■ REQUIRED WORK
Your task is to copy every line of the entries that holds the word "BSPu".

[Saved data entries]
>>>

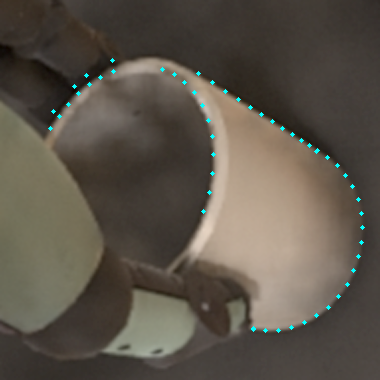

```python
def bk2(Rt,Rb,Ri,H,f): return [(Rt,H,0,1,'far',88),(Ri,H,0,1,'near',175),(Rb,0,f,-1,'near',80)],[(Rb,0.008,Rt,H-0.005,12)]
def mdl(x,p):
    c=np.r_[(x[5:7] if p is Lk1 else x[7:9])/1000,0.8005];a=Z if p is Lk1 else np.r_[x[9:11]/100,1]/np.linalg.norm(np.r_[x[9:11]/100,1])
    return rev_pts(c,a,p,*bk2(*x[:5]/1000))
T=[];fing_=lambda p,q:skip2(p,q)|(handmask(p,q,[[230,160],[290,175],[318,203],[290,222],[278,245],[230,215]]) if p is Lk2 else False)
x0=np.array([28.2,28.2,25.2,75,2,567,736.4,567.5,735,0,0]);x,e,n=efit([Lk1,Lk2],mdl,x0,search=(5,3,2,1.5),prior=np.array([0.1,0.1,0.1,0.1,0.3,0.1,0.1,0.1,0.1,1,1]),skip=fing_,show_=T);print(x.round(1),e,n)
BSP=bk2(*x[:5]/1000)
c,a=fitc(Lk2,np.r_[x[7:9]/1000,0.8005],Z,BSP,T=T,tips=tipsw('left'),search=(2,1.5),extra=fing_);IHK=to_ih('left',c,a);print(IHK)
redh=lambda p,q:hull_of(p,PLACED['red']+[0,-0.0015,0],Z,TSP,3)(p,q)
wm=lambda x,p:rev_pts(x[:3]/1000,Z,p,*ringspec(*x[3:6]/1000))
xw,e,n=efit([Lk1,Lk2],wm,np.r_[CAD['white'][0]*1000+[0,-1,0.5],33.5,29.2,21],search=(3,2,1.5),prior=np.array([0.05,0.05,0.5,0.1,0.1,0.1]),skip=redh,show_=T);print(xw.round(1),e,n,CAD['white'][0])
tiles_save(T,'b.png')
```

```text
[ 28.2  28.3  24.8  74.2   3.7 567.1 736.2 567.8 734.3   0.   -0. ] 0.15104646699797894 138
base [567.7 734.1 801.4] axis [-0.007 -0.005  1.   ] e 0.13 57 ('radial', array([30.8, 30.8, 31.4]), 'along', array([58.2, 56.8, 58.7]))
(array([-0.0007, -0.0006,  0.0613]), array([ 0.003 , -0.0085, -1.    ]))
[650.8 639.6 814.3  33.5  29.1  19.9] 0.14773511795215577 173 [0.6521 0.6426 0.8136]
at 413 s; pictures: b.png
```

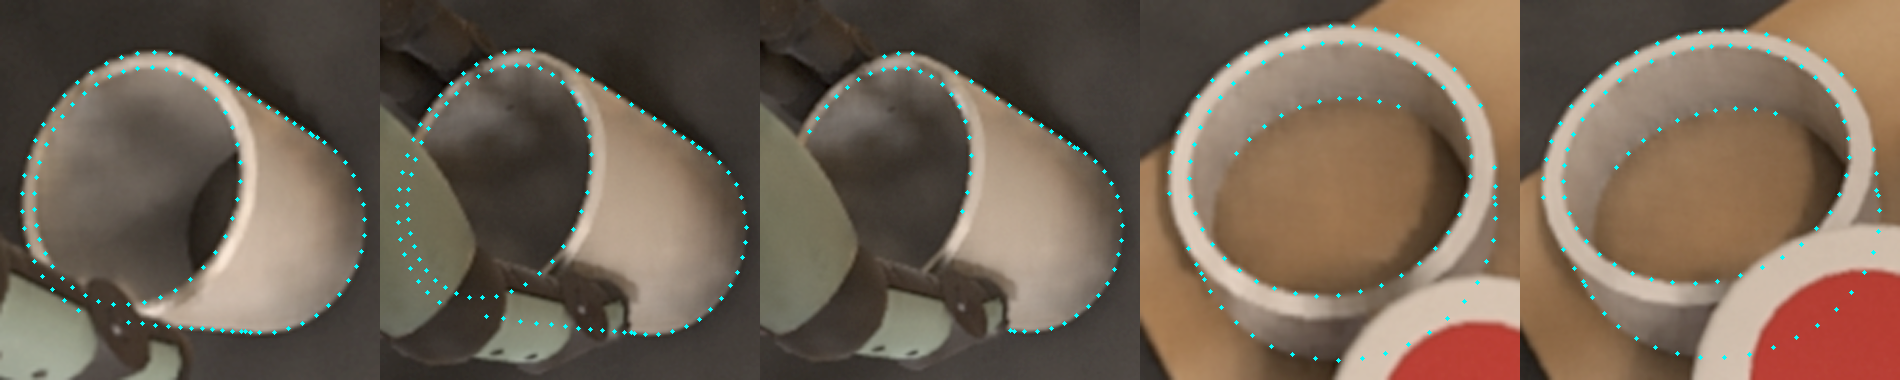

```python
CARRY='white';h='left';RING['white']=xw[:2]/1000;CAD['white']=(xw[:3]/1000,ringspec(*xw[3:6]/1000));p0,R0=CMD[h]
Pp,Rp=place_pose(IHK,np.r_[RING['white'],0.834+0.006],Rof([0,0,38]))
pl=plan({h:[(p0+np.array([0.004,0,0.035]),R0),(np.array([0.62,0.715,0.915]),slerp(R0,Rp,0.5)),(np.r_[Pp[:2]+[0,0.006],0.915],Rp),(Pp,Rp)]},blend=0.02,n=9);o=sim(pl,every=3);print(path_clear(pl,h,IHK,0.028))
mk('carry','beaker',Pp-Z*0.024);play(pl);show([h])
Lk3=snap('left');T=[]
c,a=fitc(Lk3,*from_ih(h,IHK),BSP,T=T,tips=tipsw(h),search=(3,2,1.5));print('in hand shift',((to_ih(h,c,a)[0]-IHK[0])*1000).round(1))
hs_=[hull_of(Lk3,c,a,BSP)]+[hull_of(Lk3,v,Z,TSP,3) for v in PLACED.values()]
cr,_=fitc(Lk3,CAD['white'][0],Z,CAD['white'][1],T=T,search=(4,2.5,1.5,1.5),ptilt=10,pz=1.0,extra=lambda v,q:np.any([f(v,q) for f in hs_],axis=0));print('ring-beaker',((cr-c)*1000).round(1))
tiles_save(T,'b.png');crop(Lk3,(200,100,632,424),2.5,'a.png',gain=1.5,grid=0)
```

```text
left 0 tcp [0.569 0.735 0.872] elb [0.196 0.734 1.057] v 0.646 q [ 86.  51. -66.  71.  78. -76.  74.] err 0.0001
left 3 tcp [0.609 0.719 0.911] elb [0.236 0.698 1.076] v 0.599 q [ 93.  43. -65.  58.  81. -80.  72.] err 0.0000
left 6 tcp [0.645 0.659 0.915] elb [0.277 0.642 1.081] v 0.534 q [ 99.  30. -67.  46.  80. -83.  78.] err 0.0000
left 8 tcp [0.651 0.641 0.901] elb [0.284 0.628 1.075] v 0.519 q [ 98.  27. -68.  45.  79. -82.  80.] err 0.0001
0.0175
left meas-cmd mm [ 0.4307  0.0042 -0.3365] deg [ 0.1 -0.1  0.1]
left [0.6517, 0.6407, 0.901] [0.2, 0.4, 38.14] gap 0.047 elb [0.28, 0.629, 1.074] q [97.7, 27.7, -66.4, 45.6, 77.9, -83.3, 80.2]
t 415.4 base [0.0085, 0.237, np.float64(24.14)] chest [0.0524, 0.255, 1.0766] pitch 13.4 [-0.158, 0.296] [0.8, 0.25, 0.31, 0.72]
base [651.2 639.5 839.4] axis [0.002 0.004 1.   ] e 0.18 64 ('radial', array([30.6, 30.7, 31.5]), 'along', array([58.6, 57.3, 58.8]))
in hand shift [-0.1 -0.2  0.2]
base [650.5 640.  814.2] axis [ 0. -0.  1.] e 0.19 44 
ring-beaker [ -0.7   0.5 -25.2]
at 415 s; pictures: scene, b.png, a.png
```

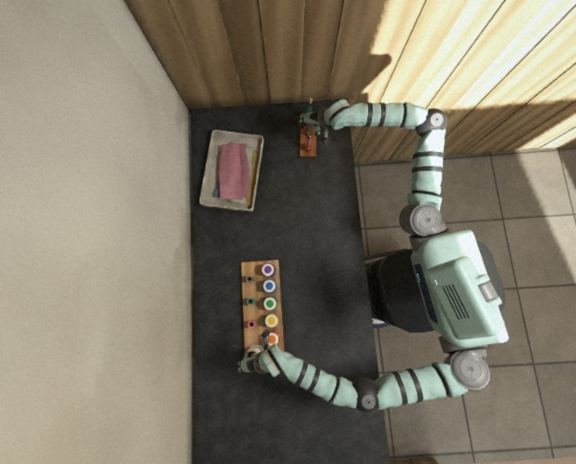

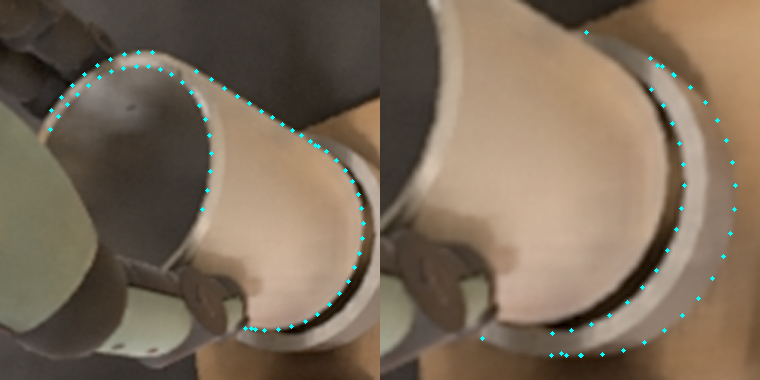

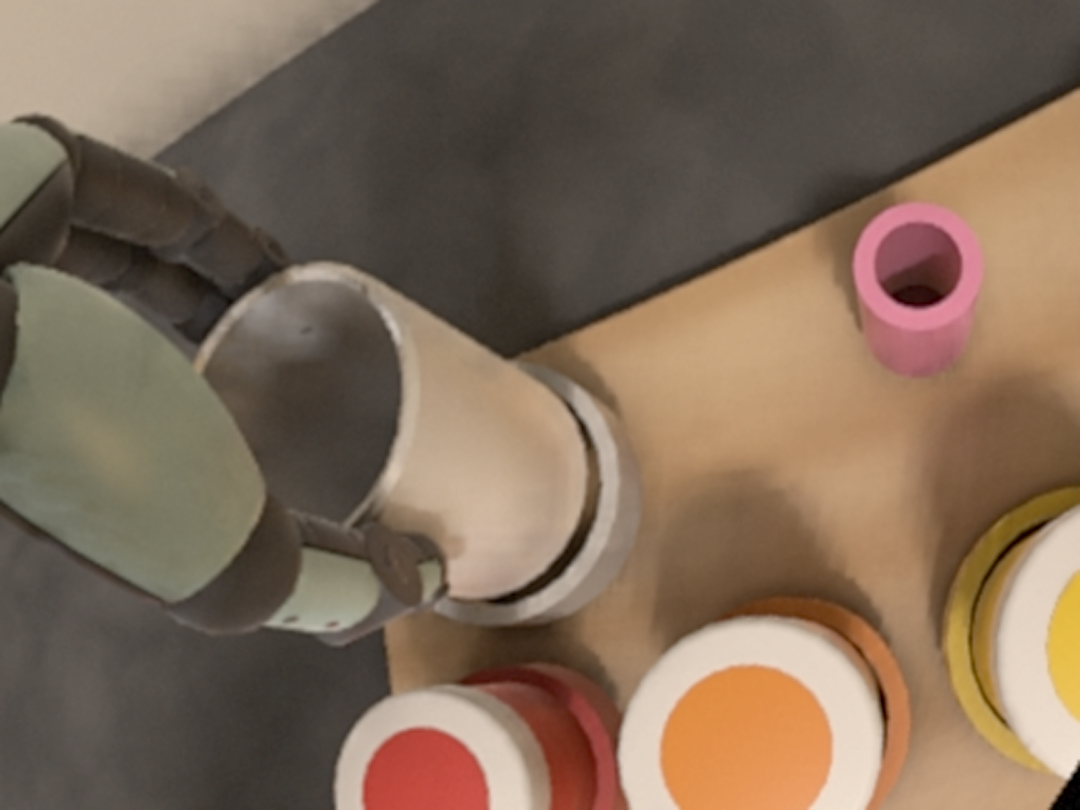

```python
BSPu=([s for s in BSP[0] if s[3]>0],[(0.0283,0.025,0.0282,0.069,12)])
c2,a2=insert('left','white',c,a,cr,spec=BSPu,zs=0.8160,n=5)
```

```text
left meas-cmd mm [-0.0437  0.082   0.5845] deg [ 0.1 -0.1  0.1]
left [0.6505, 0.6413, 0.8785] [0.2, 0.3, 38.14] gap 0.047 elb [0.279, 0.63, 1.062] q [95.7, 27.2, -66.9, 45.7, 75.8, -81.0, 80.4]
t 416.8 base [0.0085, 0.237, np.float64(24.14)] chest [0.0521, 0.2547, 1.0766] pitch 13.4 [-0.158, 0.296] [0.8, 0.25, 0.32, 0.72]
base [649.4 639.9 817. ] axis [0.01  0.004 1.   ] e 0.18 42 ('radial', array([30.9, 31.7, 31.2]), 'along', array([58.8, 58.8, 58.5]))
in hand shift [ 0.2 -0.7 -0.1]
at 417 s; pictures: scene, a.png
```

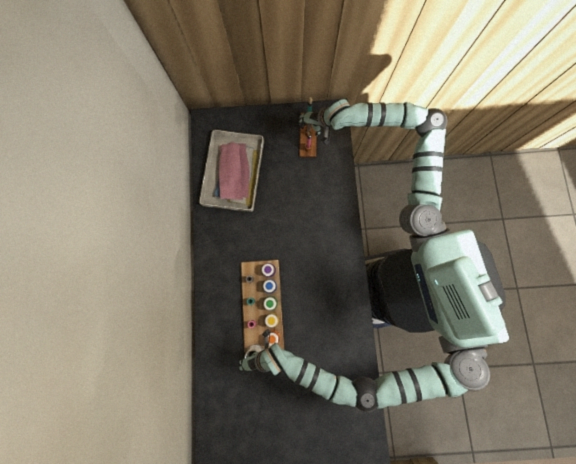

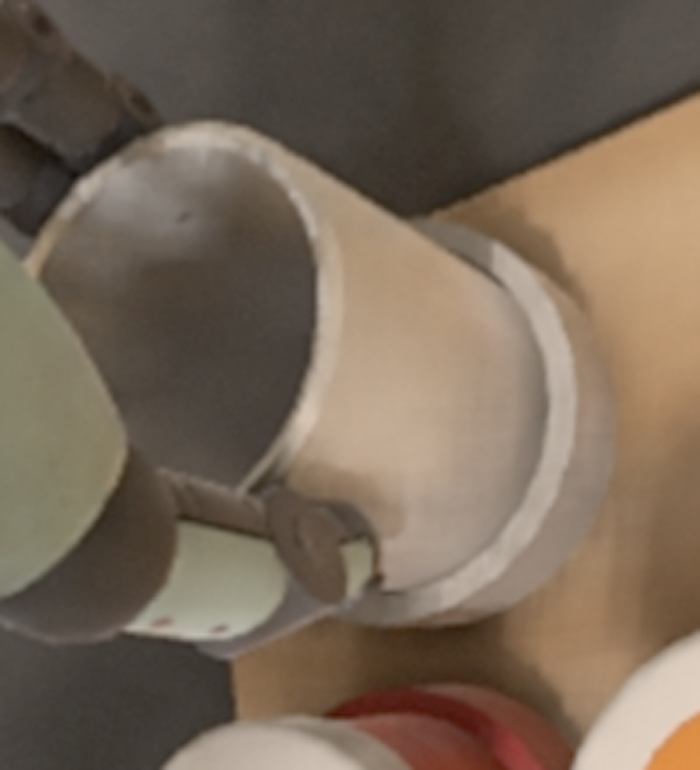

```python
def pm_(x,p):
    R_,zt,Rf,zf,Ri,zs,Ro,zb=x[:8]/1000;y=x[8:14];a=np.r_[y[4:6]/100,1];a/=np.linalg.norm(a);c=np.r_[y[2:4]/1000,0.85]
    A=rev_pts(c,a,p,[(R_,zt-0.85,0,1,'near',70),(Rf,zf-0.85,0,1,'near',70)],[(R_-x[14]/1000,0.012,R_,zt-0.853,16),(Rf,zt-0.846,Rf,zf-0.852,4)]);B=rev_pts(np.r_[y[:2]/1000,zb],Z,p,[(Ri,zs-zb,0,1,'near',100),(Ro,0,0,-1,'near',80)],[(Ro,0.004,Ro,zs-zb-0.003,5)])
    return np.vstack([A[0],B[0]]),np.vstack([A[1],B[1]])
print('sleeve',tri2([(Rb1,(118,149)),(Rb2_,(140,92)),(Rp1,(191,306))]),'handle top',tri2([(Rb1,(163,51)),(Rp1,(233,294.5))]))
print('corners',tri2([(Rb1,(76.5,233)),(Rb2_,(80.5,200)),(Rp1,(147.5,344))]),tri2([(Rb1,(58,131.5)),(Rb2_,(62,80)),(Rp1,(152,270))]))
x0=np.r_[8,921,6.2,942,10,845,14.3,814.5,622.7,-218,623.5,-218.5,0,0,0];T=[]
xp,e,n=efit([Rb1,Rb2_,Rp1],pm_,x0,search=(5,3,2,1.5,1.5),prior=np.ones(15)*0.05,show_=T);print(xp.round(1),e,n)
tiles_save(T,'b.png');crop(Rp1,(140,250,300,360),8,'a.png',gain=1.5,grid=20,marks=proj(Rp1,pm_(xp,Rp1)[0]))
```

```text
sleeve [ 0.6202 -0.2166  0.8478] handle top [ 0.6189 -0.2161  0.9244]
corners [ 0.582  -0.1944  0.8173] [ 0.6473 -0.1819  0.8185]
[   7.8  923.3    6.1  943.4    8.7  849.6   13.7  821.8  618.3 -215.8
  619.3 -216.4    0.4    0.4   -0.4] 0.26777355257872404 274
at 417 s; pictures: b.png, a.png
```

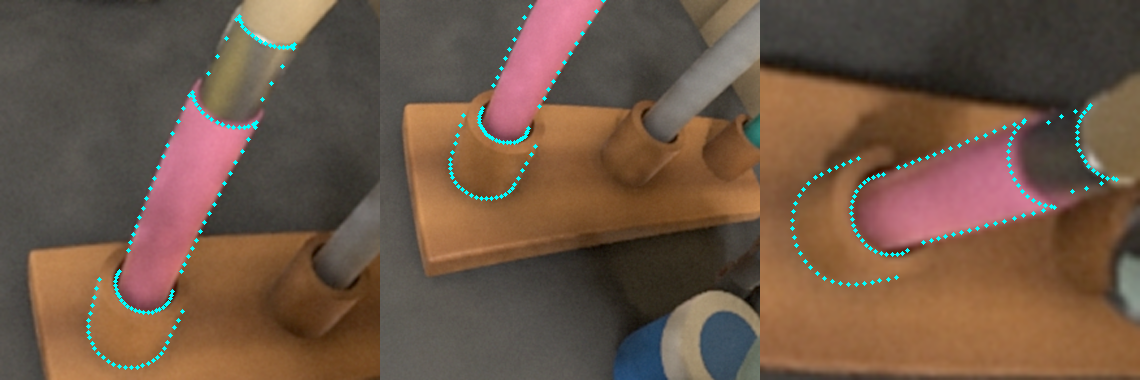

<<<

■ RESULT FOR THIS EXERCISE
BSPu=([s for s in BSP[0] if s[3]>0],[(0.0283,0.025,0.0282,0.069,12)])
c2,a2=insert('left','white',c,a,cr,spec=BSPu,zs=0.8160,n=5)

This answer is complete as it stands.